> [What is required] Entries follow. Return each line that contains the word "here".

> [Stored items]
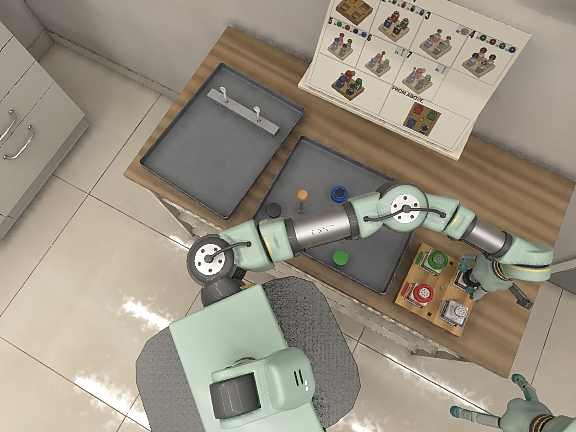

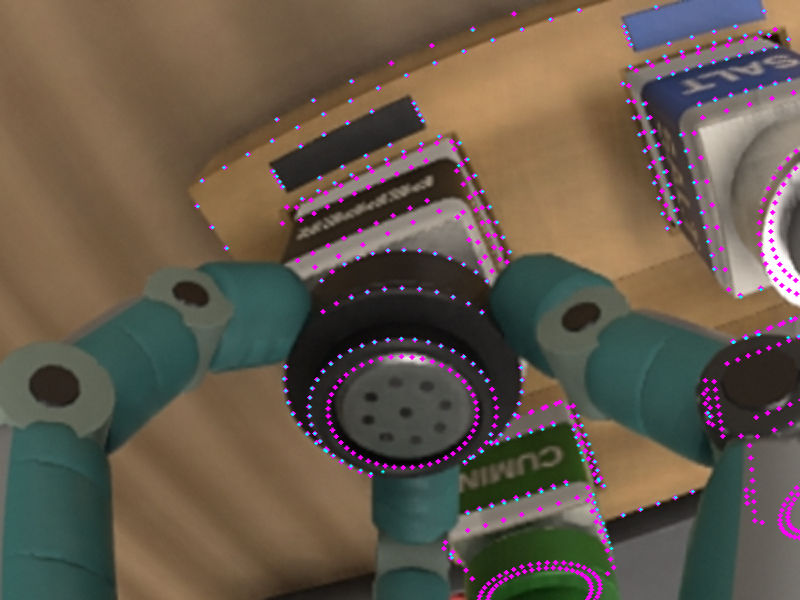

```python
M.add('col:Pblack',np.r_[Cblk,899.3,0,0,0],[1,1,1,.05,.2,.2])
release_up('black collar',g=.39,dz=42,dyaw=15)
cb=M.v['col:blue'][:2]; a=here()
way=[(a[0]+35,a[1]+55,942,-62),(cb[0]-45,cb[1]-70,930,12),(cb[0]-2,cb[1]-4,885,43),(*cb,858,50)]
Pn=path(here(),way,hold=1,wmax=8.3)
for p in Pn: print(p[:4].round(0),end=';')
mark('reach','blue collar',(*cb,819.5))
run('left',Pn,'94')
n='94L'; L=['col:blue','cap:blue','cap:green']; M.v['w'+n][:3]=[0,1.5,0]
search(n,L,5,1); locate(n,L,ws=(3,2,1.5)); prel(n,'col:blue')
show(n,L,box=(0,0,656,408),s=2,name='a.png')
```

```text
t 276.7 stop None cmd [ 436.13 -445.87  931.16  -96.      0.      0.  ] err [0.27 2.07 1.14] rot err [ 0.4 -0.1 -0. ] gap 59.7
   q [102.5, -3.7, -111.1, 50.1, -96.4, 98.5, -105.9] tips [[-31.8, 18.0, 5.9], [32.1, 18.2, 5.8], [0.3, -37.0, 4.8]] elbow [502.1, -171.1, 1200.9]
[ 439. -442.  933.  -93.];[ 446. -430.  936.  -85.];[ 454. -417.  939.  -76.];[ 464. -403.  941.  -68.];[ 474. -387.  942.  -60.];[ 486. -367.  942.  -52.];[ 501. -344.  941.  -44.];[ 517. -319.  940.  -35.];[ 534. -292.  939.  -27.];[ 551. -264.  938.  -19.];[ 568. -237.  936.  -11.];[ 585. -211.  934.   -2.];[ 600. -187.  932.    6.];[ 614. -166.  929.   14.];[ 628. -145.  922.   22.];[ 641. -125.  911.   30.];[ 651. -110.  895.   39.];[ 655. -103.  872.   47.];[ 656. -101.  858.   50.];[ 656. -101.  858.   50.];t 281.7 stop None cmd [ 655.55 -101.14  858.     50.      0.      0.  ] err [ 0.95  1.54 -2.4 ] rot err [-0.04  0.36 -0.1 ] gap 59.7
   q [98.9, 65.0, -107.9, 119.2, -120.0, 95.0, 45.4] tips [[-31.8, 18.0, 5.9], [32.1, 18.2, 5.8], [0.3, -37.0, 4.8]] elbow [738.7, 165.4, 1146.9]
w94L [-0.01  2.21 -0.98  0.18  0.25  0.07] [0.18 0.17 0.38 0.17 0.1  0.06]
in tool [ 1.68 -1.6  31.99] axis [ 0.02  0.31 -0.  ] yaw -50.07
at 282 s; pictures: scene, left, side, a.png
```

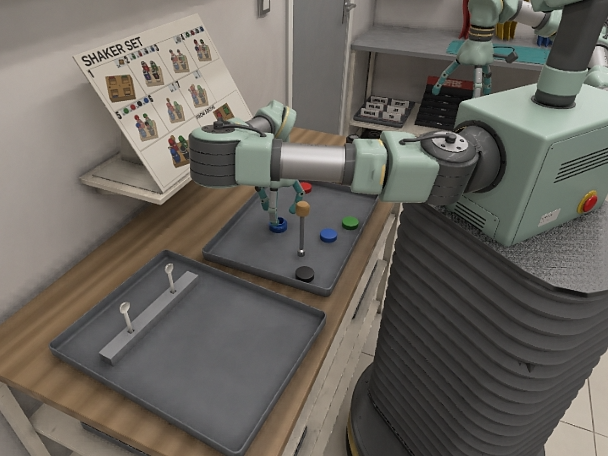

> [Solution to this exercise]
cb=M.v['col:blue'][:2]; a=here()
Pn=path(here(),way,hold=1,wmax=8.3)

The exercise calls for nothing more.